A MESSAGE FROM SLACK

A recent survey found that Slack users save an average of 90 minutes a day and forge better connections using Slack instead of email. However, email has been the default communication tool at work for nearly 50 years. It's time for a change.

Learn more

People Are Talking

Bill Ackman is in on the blockchain but out on Bitcoin:

  • "I think crypto is here to stay. It's really interesting in terms of the business opportunities it helps create, although I wouldn't invest in Bitcoin or currency that's a pure speculative asset."
On Protocol: A delivery worker in China argued the job isn't perfect, but it works:
  • "I know the platforms are being criticized for being unreasonable and exploitative, but they do offer flexible jobs to people like me. Instead of sitting for 12 hours at a factory assembly line, you log on and off whenever you feel like it.

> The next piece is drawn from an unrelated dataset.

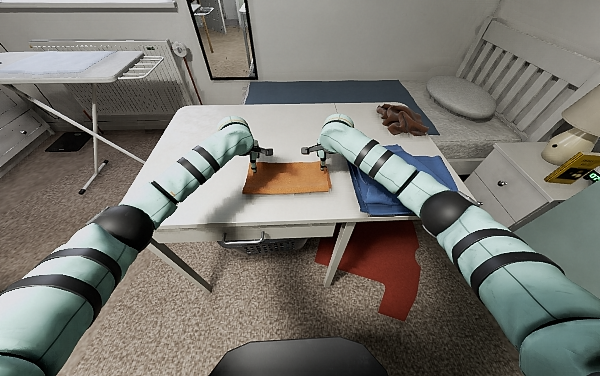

The minute I book 300 yuan ($47) in income, I usually call it a day."

Databricks is taking on Snowflake in a big way, and a16z's Ben Horowitz said the founding team is a reason to bet on Databricks:

  • "Snowflake is obviously an unbelievable company in a great position, but they've got a professional CEO. How much longer is he going to be there? Probably not much longer … nobody in enterprise software is going to out-innovate Databricks."

Making Moves

Adam Neumann's WeWork exit deal just keeps getting sweeter: He was given an enhanced stock award worth about $245 million in February, The Wall Street Journal reported. WeWork is apparently willing to pay a lot to get Neumann out of the way before the company goes public.

Salesforce's Dreamforce conference is going global. Instead of just decimating traffic for a week in SF, the conference will now be in New York, London and Paris as well.

Snowflake is ditching its headquarters. Technically, it's now headquartered in Bozeman, Montana, where Frank Slootman and Mike Scarpelli live, but it's officially a "globally distributed workforce."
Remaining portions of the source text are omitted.